Dans le 3ème volume des tables généalogiques dites de Bobinski (Family tables of racehorses), sont répertoriées cinq Penelope (sans accent, à l’anglaise), plus trois Penelope II. Si toutes ont parmi leurs descendants au moins un bon cheval, l’une les surclasse, Penelope née en 1798 chez le duc de Grafton, fille de Trumpator et Prunella (gravure ci-contre). Considérée comme la poulinière la plus représentative de son époque – « the most epoch-making mare in the Stud Book » – elle gagna dix-huit courses et produisit trois vainqueurs classiques Whalebone (1807, Derby et étalon influent), Whisker (1812, Derby) et Whizgig (1819, Mille Guinées). Parmi les produits de celle-ci, figure Oxygen (1828, Oaks) dont une fille Currency (1837 par St Patrick) fut importée en France en 1844 par Auguste Lupin. Cette acquisition fut bénéfique pour le grand éleveur français, Currency lui ayant donné deux vainqueurs classiques, Saint Germain (1847, par Attila) lauréat du Jockey Club, et Jouvence (1850, par Sting), réalisatrice du doublé Diane-Jockey Club. En plus de cette rare performance, Jouvence accomplit l’exploit d’aller gagner quelques jours plus tard le Goodwood Cup devenant ainsi le premier cheval français à remporter une course prestigieuse outre-Manche. Exploit qui eut un fort retentissement au sein du turf français et qui a incité, au début du XXe siècle, la Société Sportive d’Encouragement, gestionnaire de l’hippodrome de Maisons-Laffitte, à attribuer à une course réservée aux pouliches le nom de Pénélope (avec accent de ce côté de la Manche) à la glorieuse ancêtre de Jouvence.
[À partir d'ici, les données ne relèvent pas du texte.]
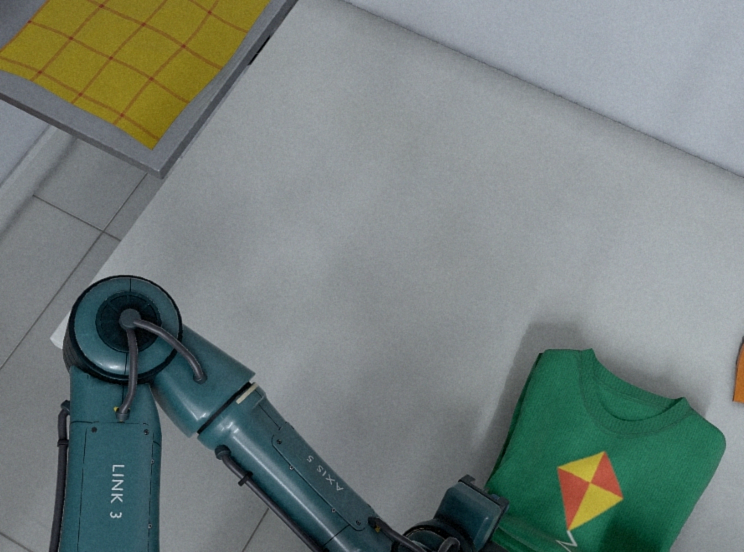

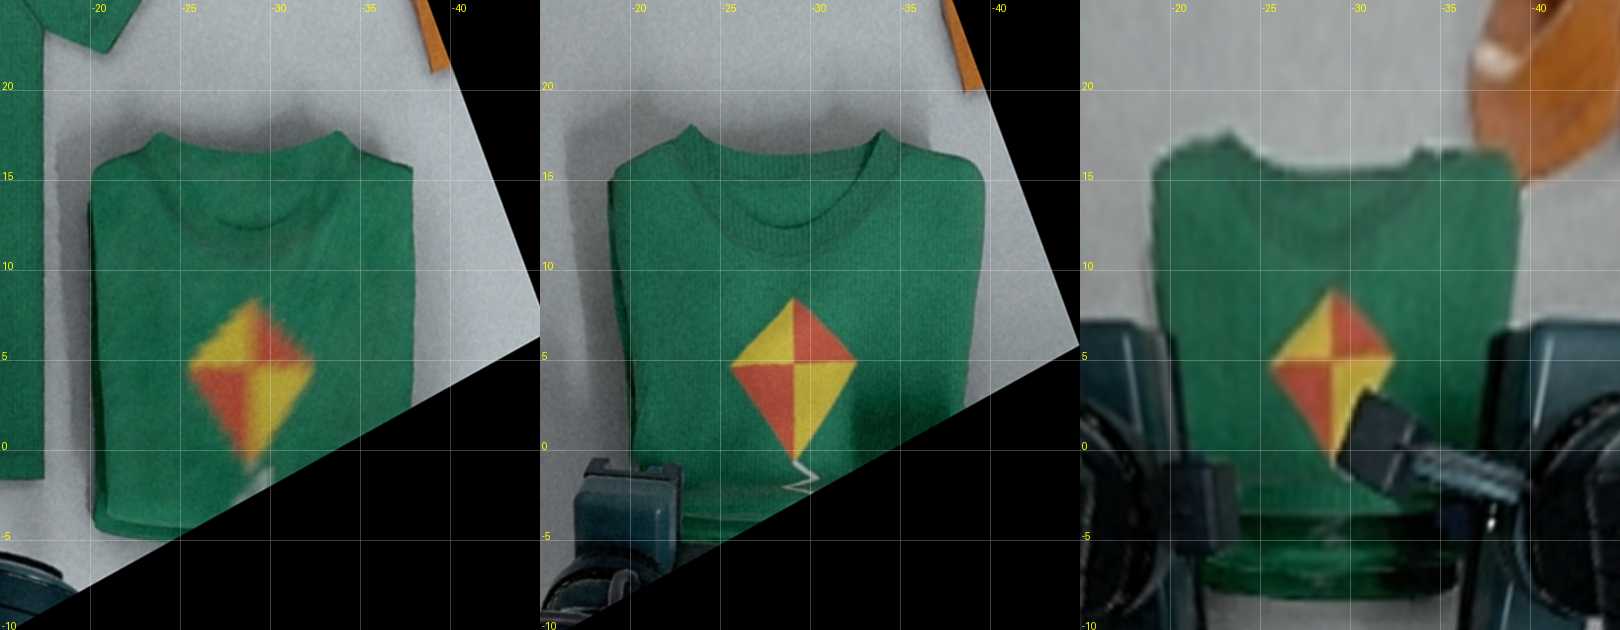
D’autant plus que l’élevage français est aussi redevable à cette Penelope, par le biais de Cavatina (1845), une sœur utérine de Currency, de quelques autres très bons chevaux comme Sauterelle (1883, Prix du Cadran), Sibérie (1885, Prix du Cadran), Listman (1911, Poule d’Essai), ainsi que d’une célébrité en obstacle, Lutteur III (1904) héros du Grand National à Liverpool en 1909.